[lbo-talk] Food Prices Again

Peter Fay peterrfay at gmail.com
Wed Feb 16 16:34:23 PST 2011



>From your lips to Goldman Sachs' ears.

Perhaps you know something the FAO doesn't:

"FAO identified a number of possible causes contributing to the [food] price rise [...] most importantly, government export restrictions, a weakening US Dollar and a growing appetite by speculators and index funds for wider commodity portfolio investment on the back of enormous global excess liquidity." - http://www.fao.org/docrep/012/ak341e/ak341e00.htm

And the EU:

"Speculation in commodity derivatives has been "scandalous" and needs to be regulated carefully, the European Union's nominee for chief financial watchdog said on Wednesday." And Merril Lynch: "So much speculation has crept into commodities markets, for example, that in April they were trading at prices 50% higher than they would have been based only on fundamentals, estimated Merrill Lynch."

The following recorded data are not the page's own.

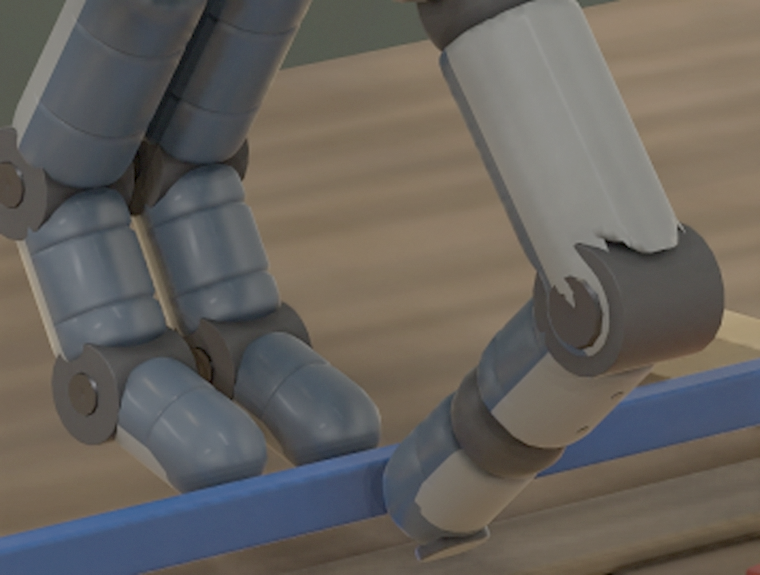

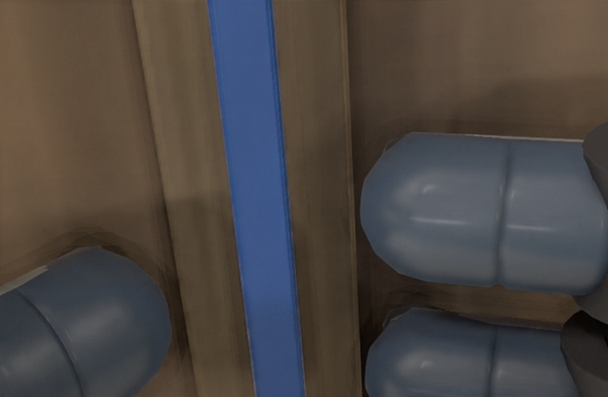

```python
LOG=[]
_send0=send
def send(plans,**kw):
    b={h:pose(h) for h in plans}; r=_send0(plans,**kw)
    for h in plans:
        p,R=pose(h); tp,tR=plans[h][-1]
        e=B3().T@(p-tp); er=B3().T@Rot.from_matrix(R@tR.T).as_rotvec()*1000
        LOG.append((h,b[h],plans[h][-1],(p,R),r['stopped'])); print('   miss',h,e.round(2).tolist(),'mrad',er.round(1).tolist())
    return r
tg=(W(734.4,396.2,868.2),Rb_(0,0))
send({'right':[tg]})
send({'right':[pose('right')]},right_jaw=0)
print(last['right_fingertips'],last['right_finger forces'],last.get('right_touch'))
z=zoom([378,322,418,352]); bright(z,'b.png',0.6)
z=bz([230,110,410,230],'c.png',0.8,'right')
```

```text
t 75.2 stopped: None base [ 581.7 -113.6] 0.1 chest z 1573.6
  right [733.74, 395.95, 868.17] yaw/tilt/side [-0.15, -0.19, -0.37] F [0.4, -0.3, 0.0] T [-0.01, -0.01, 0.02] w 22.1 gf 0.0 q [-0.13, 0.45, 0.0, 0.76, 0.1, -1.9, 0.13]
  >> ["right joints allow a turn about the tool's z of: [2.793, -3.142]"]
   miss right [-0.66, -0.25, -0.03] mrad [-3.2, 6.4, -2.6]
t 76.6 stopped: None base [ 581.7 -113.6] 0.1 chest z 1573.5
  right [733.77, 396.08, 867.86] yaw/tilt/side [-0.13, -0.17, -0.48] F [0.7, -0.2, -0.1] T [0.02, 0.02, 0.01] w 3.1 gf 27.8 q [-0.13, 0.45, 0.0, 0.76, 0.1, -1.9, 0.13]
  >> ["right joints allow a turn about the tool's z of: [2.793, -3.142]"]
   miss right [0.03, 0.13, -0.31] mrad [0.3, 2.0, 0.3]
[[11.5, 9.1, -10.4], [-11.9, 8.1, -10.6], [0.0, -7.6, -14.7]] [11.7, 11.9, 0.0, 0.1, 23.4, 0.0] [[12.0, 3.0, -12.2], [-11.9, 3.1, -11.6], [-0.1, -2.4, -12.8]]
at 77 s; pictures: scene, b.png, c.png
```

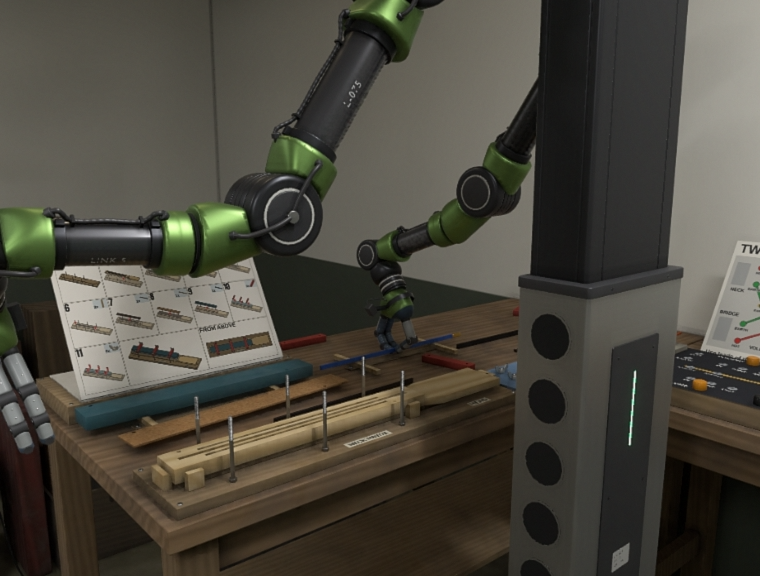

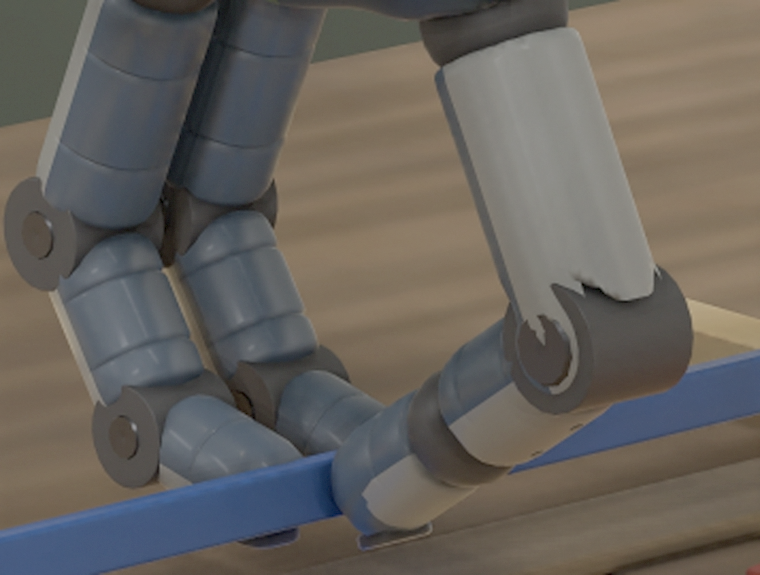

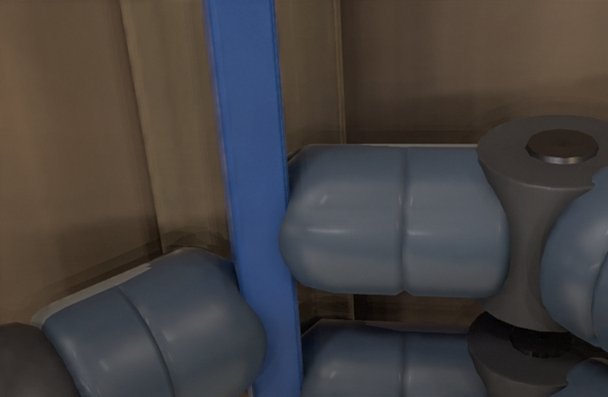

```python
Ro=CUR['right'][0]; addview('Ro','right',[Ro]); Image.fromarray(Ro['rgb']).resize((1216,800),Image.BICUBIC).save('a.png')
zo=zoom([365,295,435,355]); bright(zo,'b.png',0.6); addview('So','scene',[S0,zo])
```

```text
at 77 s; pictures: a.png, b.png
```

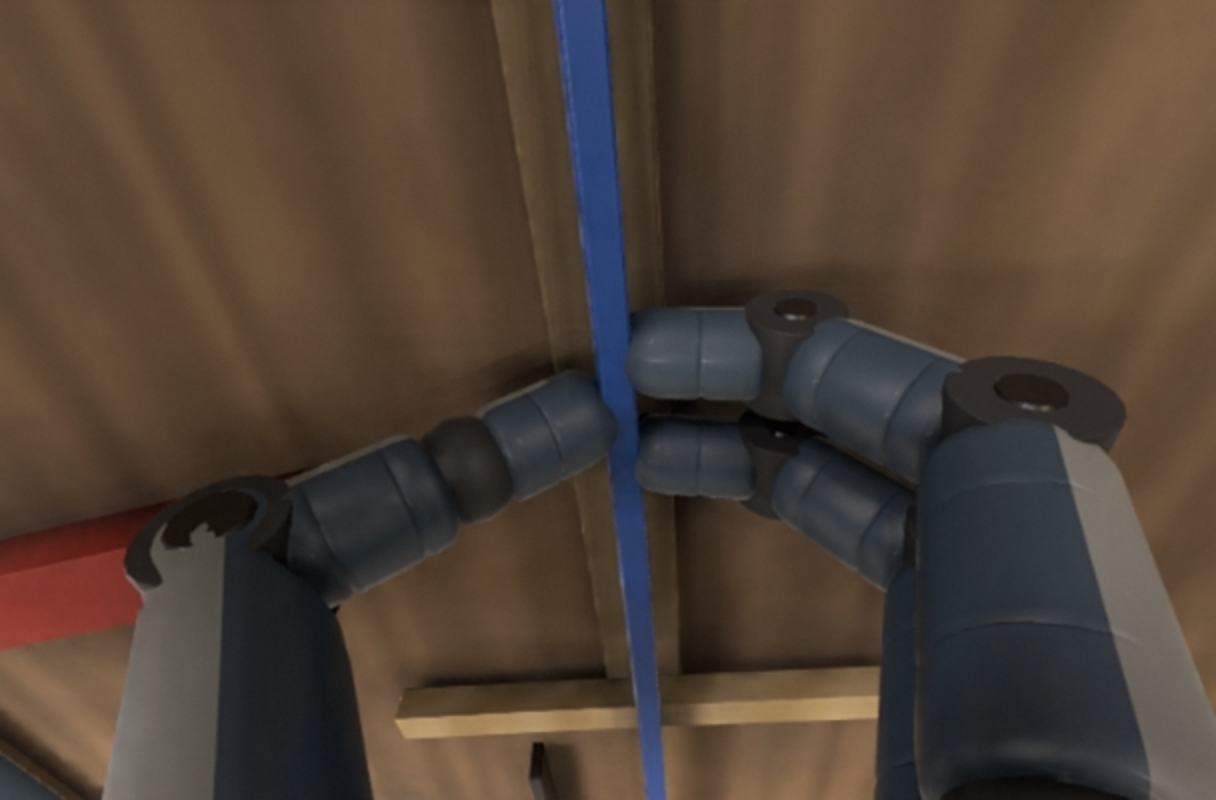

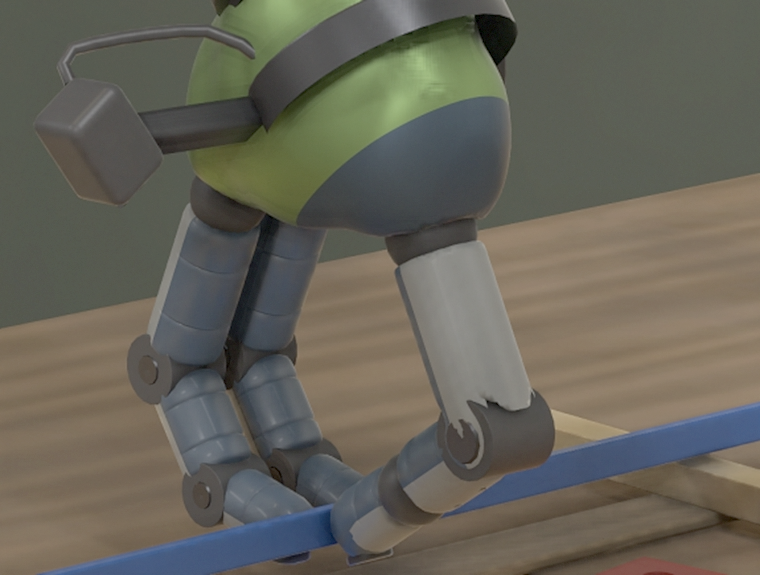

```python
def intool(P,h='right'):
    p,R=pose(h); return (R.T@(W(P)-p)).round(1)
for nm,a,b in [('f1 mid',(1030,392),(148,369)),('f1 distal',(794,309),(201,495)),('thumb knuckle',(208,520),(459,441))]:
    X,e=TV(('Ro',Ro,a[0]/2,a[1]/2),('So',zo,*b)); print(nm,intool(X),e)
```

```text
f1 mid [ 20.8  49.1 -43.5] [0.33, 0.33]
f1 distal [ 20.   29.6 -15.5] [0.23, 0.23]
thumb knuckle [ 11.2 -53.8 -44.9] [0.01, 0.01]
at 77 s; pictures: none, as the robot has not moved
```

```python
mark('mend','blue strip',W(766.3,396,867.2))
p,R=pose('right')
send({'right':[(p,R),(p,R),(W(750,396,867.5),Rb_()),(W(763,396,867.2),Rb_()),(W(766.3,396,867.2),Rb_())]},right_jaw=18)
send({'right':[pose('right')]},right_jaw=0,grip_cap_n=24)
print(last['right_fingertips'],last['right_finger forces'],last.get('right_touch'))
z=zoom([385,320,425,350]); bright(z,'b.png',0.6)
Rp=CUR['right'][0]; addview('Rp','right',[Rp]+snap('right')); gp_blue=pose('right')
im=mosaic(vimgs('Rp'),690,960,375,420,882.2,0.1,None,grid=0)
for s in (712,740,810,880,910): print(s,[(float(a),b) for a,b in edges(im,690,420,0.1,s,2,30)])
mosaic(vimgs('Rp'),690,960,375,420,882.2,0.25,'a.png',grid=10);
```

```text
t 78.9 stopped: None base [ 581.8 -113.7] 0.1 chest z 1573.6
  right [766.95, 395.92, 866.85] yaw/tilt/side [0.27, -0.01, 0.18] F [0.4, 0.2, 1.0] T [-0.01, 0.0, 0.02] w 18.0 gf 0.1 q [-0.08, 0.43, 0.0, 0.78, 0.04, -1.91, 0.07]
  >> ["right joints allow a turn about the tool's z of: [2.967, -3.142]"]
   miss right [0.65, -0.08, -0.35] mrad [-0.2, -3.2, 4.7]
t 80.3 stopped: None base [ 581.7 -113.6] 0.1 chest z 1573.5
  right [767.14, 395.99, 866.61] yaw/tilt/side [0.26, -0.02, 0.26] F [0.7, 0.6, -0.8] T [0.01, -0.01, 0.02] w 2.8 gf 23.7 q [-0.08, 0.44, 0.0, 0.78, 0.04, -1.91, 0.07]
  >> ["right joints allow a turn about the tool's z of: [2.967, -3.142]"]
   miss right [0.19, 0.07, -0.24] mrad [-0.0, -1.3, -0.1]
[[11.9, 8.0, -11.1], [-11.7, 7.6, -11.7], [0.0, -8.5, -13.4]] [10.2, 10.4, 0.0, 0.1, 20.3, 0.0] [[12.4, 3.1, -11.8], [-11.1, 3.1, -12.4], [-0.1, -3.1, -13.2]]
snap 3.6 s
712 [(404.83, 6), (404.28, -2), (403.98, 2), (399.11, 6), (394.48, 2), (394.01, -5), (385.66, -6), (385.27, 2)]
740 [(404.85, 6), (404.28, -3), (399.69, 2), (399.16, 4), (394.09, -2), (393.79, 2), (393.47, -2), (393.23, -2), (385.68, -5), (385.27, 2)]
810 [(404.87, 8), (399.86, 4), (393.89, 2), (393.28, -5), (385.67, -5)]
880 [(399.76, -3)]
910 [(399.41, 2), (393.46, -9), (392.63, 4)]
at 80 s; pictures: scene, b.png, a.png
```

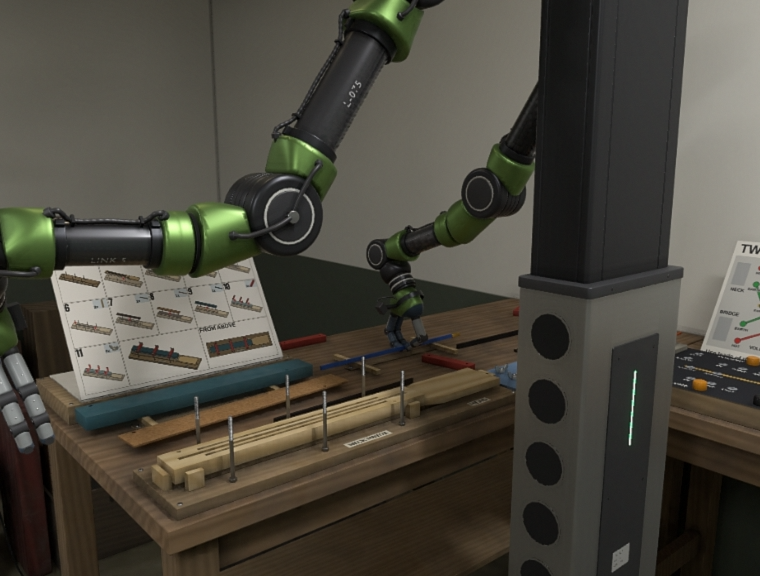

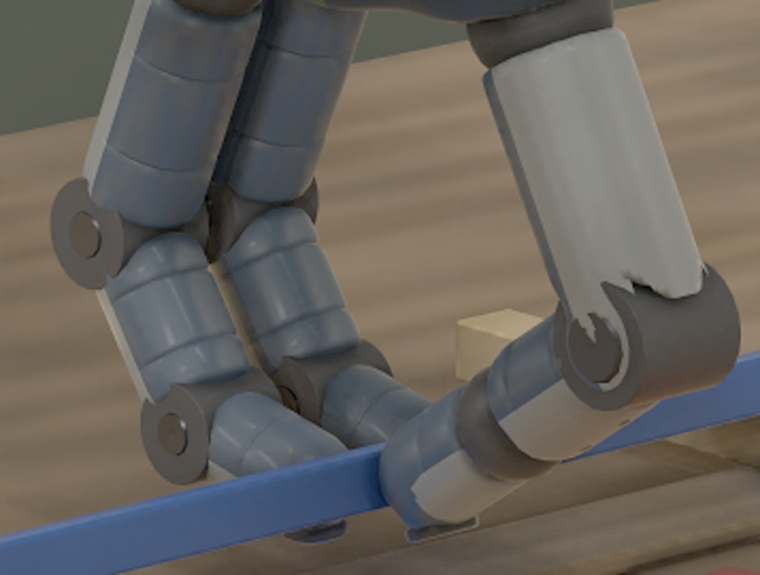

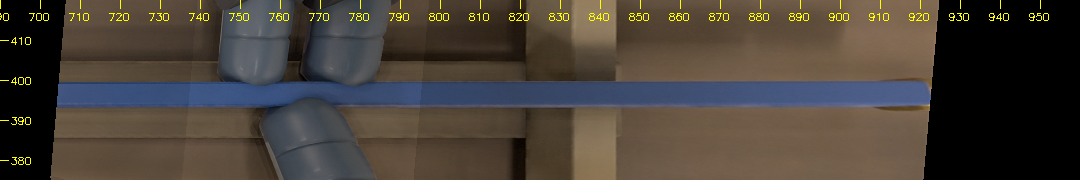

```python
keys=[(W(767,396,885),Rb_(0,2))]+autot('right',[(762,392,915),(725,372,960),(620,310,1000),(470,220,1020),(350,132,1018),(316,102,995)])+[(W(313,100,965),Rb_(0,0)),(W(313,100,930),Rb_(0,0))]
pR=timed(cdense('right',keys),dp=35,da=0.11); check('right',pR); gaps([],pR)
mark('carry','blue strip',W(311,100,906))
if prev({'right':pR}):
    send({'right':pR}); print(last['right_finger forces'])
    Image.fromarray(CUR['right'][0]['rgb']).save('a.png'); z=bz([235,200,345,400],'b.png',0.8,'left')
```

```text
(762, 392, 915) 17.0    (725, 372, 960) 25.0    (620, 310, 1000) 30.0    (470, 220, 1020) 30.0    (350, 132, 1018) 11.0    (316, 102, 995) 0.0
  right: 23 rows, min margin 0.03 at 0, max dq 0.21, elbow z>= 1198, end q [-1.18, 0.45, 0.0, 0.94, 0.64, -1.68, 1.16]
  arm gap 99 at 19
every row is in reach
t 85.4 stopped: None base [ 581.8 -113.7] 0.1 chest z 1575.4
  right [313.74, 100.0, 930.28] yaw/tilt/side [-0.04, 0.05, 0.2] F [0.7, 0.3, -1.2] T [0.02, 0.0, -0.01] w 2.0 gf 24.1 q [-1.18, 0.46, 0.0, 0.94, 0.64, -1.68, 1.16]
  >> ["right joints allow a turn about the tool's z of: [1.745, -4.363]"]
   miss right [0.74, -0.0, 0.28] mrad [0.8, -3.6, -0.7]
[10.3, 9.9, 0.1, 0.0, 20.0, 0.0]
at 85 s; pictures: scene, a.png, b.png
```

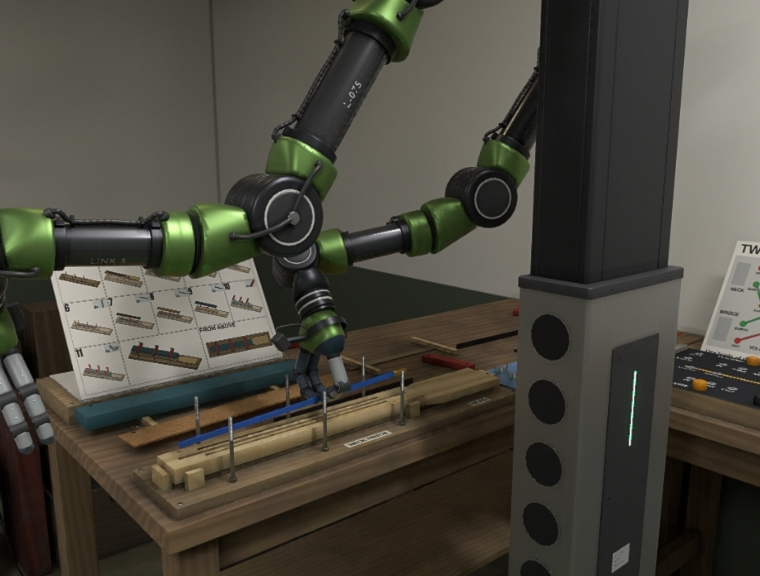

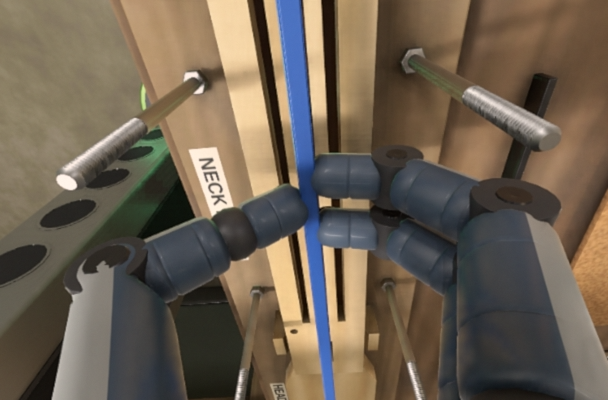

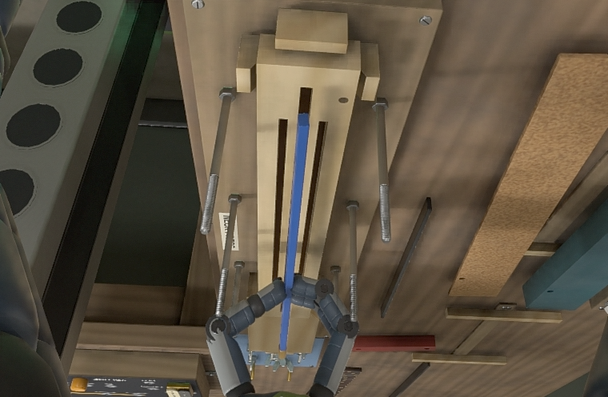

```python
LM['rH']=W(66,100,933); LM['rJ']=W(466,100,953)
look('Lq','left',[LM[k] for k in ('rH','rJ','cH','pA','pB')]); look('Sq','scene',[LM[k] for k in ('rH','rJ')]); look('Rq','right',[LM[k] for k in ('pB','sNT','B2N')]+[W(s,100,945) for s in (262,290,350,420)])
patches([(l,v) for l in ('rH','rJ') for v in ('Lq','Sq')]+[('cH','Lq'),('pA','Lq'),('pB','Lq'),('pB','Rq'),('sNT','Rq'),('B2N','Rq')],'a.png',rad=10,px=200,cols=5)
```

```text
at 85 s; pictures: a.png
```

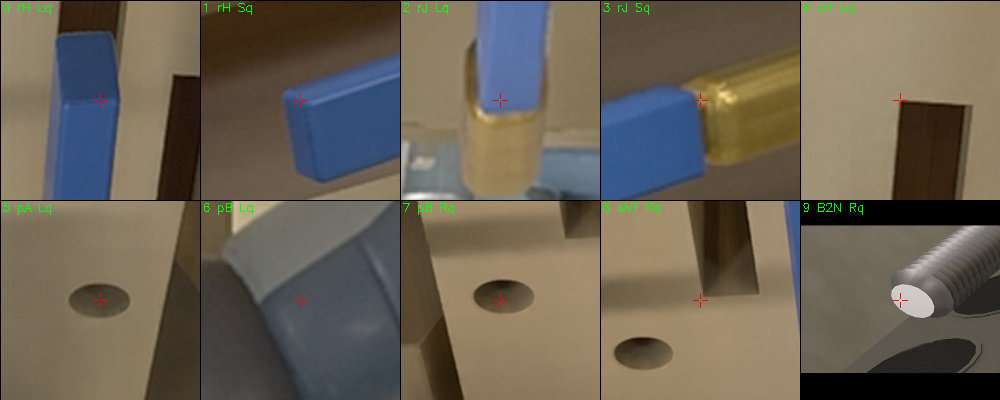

http://www.businessweek.com/magazine/content/06_24/b3988004.html And the World Development Movement: http://www.wdm.org.uk/sites/default/files/hunger%20lottery%20report_6.10.pdf And the US CFTC which is changing its regulations, etc., etc. I guess in an ideal world where there were no cornering of the market, no monopoly pricing and no market manipulation, then there might be a use for hedging. But then, I'd also be the King of England.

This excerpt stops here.